On a sopping wet day in March my friend and I set out to Fourth Street in Berkeley in search of fabric and inspiration – and fabric!
We found both in a surprising new discovery. Color Loom.
Splashing down the back streets, dodging potholes, wind surfers, and an occasional swarm of hungry pirhana, we saw a beacon of color calling to us from an unassuming corner. The street was so flooded that we needed a gangway, a dinghy, and water wings to get near the door. We burst through the entrance and into a fabric wonderland. So worth braving the rapids!
I am a bit if a visual junkie (OK, a total visual junkie), and I need constant visual input to keep my mind busy and the creative energies flowing. I watch anything on TV that has people painting, designing, or talking about their art. I spend a lot of time looking at photographs on the seminal website MyModernMet.com. So, finding a new source of color, texture, and fabric is a total JACKPOT! I win!
Inside the store are three enfiladed rooms full of the most amazing silk and wool fabrics and textiles from India, Bengal, and more!
The front room has the scarves including these silk Bandhini scarves. Each sunflower seed-shaped point is created from a grain of rice that has been tied into the fabric before the dying process.
I have no idea how the dying is done to get these colors, but they are so rich and vibrant it’s amazing. They are also soft and light as a feather.
The middle room has a large selection of pillows and bed coverings.
I was absolutely in love with this patchwork, queen sized throw. It is made of long strips of silk pieces sewn together and stitched with long running stitches in three colors.

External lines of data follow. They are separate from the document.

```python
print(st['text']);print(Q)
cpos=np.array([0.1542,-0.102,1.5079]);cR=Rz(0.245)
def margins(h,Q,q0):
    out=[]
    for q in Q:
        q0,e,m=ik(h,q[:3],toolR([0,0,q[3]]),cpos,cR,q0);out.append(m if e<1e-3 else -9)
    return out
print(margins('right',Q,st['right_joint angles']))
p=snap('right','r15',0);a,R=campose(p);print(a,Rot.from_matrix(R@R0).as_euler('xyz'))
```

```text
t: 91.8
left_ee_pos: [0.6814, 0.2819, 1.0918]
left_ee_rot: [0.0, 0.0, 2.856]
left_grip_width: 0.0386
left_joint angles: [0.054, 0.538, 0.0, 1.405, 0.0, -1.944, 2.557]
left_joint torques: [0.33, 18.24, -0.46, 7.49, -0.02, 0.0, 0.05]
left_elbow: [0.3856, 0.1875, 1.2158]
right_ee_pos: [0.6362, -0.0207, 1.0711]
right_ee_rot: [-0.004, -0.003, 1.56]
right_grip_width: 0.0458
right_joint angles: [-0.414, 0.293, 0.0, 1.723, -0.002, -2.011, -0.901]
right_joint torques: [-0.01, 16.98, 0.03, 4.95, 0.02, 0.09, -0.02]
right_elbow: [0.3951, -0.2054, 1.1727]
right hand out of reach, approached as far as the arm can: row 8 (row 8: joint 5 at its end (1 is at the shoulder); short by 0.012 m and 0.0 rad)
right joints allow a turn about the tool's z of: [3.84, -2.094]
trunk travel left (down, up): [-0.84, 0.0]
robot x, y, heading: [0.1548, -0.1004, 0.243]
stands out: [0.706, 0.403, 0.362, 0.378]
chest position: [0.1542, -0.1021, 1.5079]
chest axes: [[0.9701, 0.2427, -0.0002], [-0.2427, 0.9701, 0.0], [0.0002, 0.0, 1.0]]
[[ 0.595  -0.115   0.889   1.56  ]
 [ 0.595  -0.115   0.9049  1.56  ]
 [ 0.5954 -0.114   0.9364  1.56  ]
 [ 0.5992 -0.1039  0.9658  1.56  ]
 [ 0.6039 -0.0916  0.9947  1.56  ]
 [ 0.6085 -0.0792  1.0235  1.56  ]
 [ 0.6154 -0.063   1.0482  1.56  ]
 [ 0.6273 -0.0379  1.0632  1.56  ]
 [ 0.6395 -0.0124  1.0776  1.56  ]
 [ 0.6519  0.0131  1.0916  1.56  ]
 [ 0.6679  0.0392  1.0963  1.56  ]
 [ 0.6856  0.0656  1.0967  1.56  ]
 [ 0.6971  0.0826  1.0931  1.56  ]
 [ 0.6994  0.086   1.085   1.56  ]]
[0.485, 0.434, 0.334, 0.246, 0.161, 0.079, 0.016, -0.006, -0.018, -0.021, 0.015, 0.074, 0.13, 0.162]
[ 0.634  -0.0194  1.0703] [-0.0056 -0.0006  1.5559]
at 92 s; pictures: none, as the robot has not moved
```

The other side of the blanket is an entirely different look. It is called Ghudri embroidery. I was enthralled with the stitching, being handwork challenged myself, and I tried to imagine sitting all day and stitching these blankets. But I just COULD’NT!
This hand-embroidered Kantha shawl was another drool-over item. This style of embroidery is done in West Bengal, and the style often includes motifs from daily and village life or animals. The color, the detail, the motifs – Yumbalia!
In the last room there is a big showroom of fabrics that the company produces themselves in silk, cotton, and wool. You can buy by the yard, the bolt, or by special order. This was where we found some amazing Ghudri scarves. Again – the color was spectacular – you just want to eat it!
My mind was spinning at how beautiful these amazing textiles would look in my quilts. It would be so rich and luxurious and exciting! A chair make of silk, a quilt with that gorgeous Ghudri embroidery, a piece of that emerald green sari in something – mind-blowing!
I was thinking, how can I use this fabric? I can’t cut it up. Silk is really hard to work with. I will spend this money and wreck it! Ugh!
So often I hear quilters and crafters say, “I could never…” I could never use that fabric. I could never use silk. I could never make my own pattern. I could never do curves. You get the picture!
I know the feeling. When I started quilting I made only quilts with squares, because, “I could never make triangles! They are too hard!” But we all know in our hearts that we can use ANYTHING we can get our hands on! If anyone on the planet can sew silk, why can’t we? If anyone else can design something, so can we. It is about taking risk, being brave, being open to the possibilities that happen as you go, and being willing to compromise and improvise. I find that when a project doesn’t go as planned, it sometimes turns out even better. Being willing to take a chance and fail is brave – and you can do it! I say so.
If you get out to Fourth Street any time, check out Color Loom at 1425 4th Street. You will be so inspired and excited! They also have a wonderful website for more info at http://www.colorloom.com.
I guarantee you will never go on as wet a day as we did! But if it’s raining, take a paddle just in case!